Subsequently, the French archaeologist Charles Clermont-Ganneau (1846–1923) and the British General Charles Warren (1840–1927) independently collected about two-thirds of the pieces. Since Clermont-Ganneau had copies and a full impression of the original, he was able to arrange everything in the form that is now on display in the Louvre Museum in Paris. Copies of this reconstruction are in London, Berlin, and Amman (Jordan). In retribution for being cheated, the Germans published an illegal edition (Smend/Socin 1886). (In fact, an official edition has yet to be published, after nearly 150 years). Soon, money-hungry forgers produced numerous fakes, like the Medeba Stone or the Moabite pots, which in turn caused some to question—unjustifiably—the authenticity of the Mesha Stela.

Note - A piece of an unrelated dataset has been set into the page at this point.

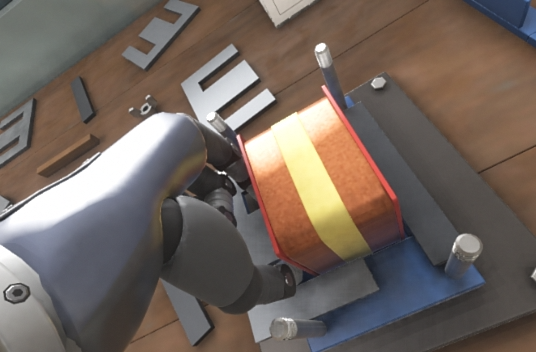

So why is the Mesha Stela important? This large stone bears an inscription (34 lines long) commissioned by the Moabite king Mesha, who is also mentioned in the Hebrew Bible (2Kgs 3:4). The monument itself was erected at the dedication of the temple of the Moabite god, Kemosh, in the town of Qericho. The inscription commemorates Mesha’s achievement in liberating Moab from Israelite rule and in finishing a number of building projects through the country. It describes the destruction of Israelite temples in Ataroth and Nebo and the deportation of cultic equipment or symbols of Yahweh. The inscription also attests to the custom, referred to often in the Hebrew Bible, of placing the entire population of a conquered territory under a ban (ḥērem) to one’s deity. What this means is not clear, but it seems to refer to some sort of ritual sacrifice. Finally, the Mesha Stela mentions the Israelite king Omri and witnesses to the existence of a “House of David,” which is likely related to the Judean dynasty.

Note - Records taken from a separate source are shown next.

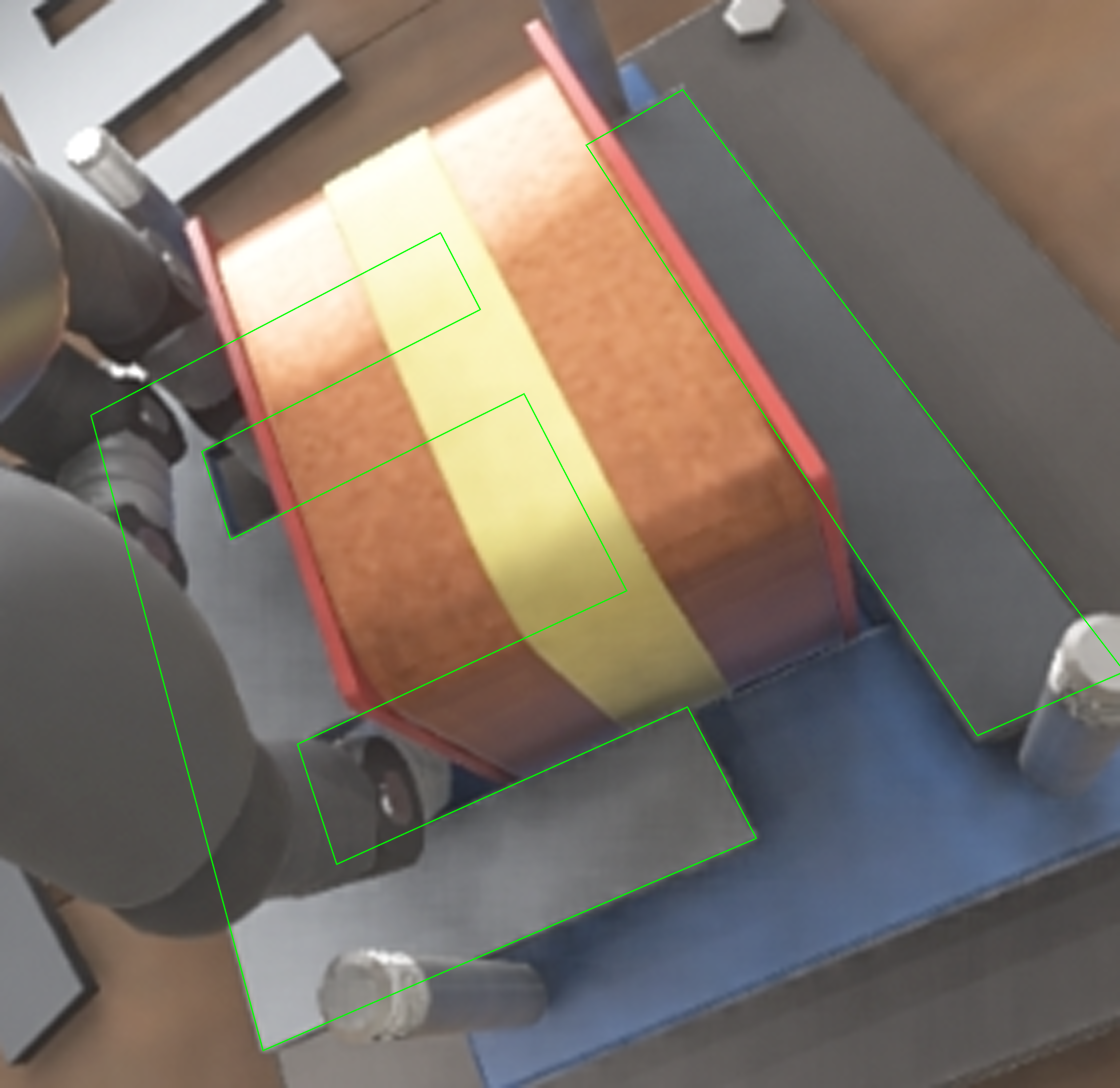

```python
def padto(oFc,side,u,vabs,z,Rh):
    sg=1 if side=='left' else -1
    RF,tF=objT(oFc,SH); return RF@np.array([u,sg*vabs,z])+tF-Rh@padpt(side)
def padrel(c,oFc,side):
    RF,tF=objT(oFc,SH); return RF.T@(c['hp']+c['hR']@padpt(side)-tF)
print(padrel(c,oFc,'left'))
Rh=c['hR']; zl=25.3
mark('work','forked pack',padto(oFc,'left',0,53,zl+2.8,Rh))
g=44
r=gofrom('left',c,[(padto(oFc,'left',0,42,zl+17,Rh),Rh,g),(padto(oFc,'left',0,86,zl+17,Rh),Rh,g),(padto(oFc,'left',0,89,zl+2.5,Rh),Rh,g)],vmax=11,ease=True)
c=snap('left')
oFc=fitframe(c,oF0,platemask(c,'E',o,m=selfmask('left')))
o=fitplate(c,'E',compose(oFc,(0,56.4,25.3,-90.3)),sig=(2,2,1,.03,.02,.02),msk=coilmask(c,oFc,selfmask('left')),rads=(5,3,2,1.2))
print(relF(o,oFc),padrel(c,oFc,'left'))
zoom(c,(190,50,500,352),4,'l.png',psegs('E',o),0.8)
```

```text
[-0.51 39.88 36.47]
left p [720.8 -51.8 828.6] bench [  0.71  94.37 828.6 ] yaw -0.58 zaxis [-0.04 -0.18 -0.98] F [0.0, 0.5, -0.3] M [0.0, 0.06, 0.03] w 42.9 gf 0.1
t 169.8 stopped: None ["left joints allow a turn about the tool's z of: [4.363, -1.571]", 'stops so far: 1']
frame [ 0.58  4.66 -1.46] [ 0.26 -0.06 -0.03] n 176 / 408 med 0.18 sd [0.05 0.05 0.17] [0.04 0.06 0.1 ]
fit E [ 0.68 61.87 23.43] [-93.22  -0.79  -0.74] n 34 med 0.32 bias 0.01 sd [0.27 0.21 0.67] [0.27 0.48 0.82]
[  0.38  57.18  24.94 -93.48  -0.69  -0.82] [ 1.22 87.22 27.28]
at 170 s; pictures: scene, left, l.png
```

For scholars, the Mesha Stela will continue to hold its place among the most important sources for ancient Israel for four reasons. 1) Though written from a different perspective, it is an external source confirming the historicity of several details in the biblical account of an Omride king’s reign. 2) It provides crucial data for the reconstruction of the political and religious history of Transjordan. 3) Its script is relevant to the study of ancient writing systems. 4) Its language is very similar to ancient Hebrew and thus is relevant to the study of Hebrew and neighboring Semitic languages.